Fatores que podem explicar essa dificuldade em nomear as violências passam pelos aspectos culturais que sustentam e naturalizam esses comportamentos. Além disso, culturalmente é direcionando um peso muito maior sobre as mulheres. Na manutenção das relações, elas são frequentemente colocadas no papel de garantidoras do afeto, emocionalmente disponíveis, compreensivas e impecavelmente bonitas, levando à imposição de padrões estéticos e comportamentais. Enquanto isso, homens são exaltados por gestos mínimos e simbólicos de afeto ou parceria, o que reforça uma ideia desigual do que é esperado de cada gênero em um relacionamento.

Essa dinâmica se agrava quando conteúdos em redes sociais, aparentemente inofensivos, normalizam o ciúme excessivo, o controle e a dependência emocional como sinais que representam o “amor verdadeiro”. As pessoas jovens, especialmente meninas adolescentes, podem crescer consumindo este tipo de publicação e serem impactadas por esse tipo de narrativa, o que leva à distorção da visão sobre o que é saudável em uma relação afetiva. A constante comparação com influenciadores e casais idealizados pode levar à frustração, baixa autoestima e até à tolerância com comportamentos abusivos em nome do amor romântico idealizado.

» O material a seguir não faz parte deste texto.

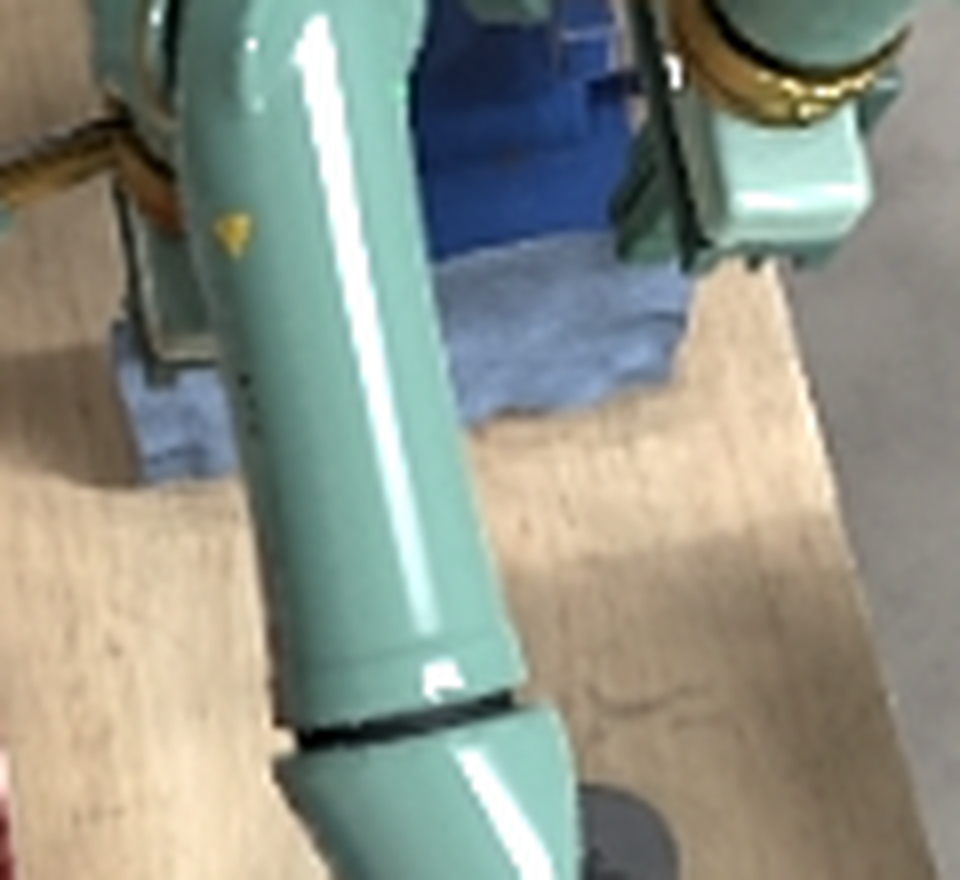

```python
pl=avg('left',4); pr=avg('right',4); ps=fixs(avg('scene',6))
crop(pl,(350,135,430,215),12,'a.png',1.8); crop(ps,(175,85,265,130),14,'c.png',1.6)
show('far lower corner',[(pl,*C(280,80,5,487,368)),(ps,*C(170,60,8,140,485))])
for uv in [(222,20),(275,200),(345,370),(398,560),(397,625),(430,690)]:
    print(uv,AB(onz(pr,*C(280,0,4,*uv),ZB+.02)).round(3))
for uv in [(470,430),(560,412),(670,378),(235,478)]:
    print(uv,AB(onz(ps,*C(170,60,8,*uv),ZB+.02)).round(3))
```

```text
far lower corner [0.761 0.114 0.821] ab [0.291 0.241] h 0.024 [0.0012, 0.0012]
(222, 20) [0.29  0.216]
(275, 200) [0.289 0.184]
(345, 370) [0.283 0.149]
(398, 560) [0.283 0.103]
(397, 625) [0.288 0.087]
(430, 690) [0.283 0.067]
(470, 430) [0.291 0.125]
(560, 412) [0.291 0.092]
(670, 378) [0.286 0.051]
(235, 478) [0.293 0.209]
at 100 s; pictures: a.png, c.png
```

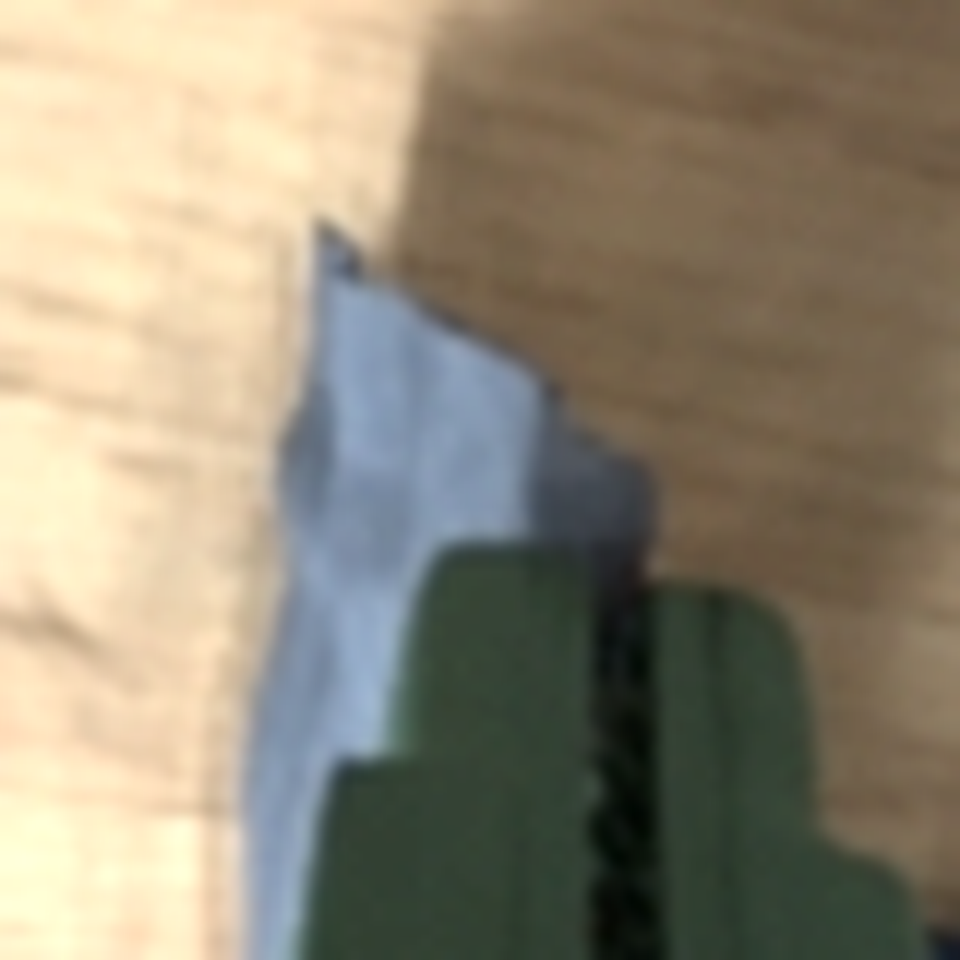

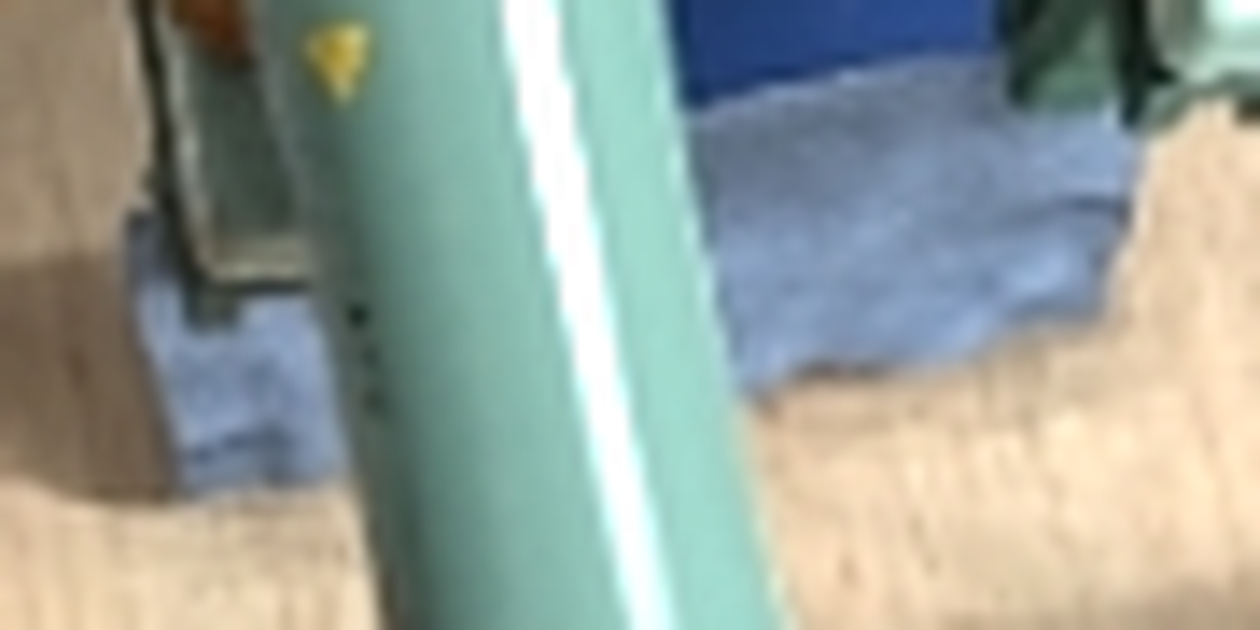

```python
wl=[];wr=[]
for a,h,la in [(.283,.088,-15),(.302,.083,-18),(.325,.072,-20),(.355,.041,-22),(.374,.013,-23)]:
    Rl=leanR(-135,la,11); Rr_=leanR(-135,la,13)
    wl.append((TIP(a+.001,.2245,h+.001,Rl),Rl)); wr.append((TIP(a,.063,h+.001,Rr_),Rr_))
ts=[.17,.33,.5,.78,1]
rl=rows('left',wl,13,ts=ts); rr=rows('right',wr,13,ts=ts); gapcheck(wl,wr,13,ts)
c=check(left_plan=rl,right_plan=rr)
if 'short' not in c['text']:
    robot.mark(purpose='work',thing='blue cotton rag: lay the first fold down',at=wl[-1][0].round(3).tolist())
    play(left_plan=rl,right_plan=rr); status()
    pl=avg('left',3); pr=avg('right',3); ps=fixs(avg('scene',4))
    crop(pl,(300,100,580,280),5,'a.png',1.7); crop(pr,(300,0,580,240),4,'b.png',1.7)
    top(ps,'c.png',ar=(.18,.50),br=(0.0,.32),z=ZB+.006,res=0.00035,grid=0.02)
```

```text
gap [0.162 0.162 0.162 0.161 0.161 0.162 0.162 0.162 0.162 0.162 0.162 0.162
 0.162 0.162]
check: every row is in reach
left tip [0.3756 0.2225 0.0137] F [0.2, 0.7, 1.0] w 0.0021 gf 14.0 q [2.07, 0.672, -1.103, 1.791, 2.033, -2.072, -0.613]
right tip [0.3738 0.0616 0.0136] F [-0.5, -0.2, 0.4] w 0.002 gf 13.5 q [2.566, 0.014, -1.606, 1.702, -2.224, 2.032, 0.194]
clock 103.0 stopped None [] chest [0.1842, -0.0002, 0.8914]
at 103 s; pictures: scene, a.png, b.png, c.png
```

Viver relacionamentos saudáveis passa por reconhecer que o amor real não se resume ao que se vê nas timelines disponíveis nas redes sociais. Lembro aqui uma frase de Beatriz Accioly, antropóloga brasileira com atuação destacada nas áreas de gênero, direitos das mulheres e políticas públicas: “O amor não é só o que se fala ou o que se sente, mas o que se faz”. Boas relações estão vinculadas ao diálogo, ao respeito, ao carinho, à confiança e ao bem-estar mútuo. Isso não quer dizer que existe a garantia de felicidade ininterrupta, mas a certeza de um convívio cheio de harmonia e afeto.

As redes sociais continuarão presentes em nossos dias, mas a influência exercida deve permitir que mulheres e homens vivam amores reais e saudáveis. Iniciativas públicas e privadas também podem contribuir com a conscientização sobre o tema, como a cartilha lançada pelo Ministério Público de São Paulo chamada #NamoroLegal, que oferece orientações sobre como identificar e lidar com relacionamentos abusivos, especialmente voltada para jovens mulheres, ou o Instituto Natura, que oferece um guia de bolso com dicas valiosas para essa vivência.

Construir relações mais justas e afetivas é um passo fundamental para transformar a sociedade.